\"No One is Safe\": Latest IPCC Report Comes with Tougher Warnings

ON 08/15/2021 AT 10:19 PM

The first of three reports by the UN Intergovernmental Panel for Climate Change, released yesterday, was far more threatening than the interim report of two years ago but is still far too weak and offers no real solutions.

The report, The Physical Science Basis, was released yesterday by the IPCC simultaneously with a press conference.

In that press event, Patricia Espinosa, Executive Secretary of the United Nations Framework Convention on Climate Change, stopped short of saying something past events of this kind always included. Instead of suggesting that the ever-increasing pace of the climate crisis could be reversed, she instead referred mostly to opportunities for slowing what was already happening.

She also declared something which has rarely been said publicly in events like this. “No one is safe” from the intense heat, extreme weather, drought, wildfires, and sea level rise that the climate crisis is already bringing, she warned.

In the summary online presentation of the report, panelists called out the obvious statements that the atmospheric carbon dioxide concentrations are at record levels and that temperatures are hotter than they have been for at least the last 2,000 years.
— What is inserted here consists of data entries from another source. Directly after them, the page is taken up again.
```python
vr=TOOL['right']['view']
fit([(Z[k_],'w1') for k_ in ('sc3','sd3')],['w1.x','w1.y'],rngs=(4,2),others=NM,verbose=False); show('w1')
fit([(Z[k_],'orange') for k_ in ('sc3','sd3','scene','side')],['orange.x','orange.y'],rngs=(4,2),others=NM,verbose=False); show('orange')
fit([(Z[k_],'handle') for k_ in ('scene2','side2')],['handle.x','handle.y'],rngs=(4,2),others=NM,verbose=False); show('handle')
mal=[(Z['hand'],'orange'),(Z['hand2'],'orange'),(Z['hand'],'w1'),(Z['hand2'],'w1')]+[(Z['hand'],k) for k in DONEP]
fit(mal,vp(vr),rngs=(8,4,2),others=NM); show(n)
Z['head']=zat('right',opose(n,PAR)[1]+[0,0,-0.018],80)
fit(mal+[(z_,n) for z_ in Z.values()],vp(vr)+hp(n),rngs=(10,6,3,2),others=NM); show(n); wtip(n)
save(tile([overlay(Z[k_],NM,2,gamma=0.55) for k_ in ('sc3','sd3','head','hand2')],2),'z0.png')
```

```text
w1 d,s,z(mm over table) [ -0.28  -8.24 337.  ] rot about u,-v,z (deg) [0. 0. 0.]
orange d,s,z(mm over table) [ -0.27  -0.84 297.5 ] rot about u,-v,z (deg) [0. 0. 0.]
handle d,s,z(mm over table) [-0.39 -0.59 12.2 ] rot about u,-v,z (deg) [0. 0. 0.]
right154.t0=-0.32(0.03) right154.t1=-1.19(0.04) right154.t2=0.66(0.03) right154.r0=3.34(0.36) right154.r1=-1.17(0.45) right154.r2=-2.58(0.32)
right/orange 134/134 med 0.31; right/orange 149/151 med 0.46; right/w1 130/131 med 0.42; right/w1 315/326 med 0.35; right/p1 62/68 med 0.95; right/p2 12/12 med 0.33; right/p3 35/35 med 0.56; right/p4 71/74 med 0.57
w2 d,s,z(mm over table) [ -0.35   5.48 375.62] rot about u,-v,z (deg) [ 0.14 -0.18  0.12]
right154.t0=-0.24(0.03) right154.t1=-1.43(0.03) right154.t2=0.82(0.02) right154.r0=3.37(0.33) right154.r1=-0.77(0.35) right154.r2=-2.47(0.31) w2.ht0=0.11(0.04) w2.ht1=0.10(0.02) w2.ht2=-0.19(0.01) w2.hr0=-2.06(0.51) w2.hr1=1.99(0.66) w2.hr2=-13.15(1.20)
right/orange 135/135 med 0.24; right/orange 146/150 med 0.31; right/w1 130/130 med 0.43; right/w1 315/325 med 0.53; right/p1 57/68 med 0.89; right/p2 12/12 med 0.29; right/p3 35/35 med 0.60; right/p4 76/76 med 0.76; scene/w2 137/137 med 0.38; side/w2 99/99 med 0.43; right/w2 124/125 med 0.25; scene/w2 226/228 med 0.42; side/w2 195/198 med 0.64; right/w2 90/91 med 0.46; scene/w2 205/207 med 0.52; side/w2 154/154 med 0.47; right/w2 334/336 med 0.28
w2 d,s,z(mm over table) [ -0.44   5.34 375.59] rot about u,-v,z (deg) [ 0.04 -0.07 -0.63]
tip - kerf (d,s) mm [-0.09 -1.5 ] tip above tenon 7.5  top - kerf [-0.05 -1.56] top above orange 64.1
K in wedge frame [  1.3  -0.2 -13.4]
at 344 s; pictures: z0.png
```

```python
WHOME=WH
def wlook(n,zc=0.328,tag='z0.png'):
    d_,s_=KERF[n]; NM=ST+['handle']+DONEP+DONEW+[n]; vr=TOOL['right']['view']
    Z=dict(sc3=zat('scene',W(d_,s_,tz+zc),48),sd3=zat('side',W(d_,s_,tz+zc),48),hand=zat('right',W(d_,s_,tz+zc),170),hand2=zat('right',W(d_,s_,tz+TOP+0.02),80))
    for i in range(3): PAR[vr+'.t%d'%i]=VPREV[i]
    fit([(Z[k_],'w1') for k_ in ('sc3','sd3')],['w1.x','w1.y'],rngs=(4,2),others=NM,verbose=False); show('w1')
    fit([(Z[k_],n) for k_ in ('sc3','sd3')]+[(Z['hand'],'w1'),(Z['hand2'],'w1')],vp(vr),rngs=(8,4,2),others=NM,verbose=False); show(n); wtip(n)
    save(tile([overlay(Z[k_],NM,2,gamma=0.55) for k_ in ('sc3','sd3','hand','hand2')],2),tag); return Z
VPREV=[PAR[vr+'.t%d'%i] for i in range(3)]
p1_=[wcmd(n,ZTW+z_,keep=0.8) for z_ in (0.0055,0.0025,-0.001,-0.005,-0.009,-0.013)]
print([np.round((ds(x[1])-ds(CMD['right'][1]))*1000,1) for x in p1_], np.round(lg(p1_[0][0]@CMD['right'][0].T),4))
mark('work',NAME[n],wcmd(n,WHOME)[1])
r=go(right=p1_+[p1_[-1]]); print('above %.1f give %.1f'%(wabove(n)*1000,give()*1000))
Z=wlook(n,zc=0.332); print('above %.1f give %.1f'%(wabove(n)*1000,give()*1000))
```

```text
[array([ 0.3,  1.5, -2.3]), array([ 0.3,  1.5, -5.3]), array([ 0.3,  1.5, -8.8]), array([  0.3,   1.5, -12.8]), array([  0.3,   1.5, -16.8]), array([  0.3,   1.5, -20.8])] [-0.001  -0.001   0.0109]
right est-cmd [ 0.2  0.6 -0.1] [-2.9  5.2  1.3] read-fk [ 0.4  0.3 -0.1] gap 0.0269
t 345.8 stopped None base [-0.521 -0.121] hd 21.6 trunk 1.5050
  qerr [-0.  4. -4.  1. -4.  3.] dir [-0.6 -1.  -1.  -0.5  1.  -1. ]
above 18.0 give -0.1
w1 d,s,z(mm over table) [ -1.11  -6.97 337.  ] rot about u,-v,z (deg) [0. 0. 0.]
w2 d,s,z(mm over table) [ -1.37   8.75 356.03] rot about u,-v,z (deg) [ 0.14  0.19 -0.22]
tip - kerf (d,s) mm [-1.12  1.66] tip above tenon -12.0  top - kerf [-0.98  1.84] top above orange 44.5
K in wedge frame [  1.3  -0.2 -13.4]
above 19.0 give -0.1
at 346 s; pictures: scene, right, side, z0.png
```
They took that an important step further, by demonstrating, with one graph after another, how it was virtually impossible the global climate could be in the state it is in without human beings having caused it. They systematically carved out allowances for unusual solar and volcanic activities and other natural occurrences. Then they delivered at least part of the bitter bad news most political and industrial leaders refuse to face: that the planet is on a course for a temperature rise of up to 2 to 5 degrees Centigrade (3.6 to 9 degrees Fahrenheit) sometime this century. That temperature rise is enough to introduce multiple mass extinctions of species, let alone all other other known major consequences of global heating, from sea level rise to extreme weather and the acidification of the oceans.

In the summary report for policymakers, the authors continue to reference the now farcical goal of keeping global heating below 1.5 degrees C relative to pre-industrial levels, but even that they now admit that "goal" will have been plowed through in less than 20 years. Actually it was already plowed through ten years ago.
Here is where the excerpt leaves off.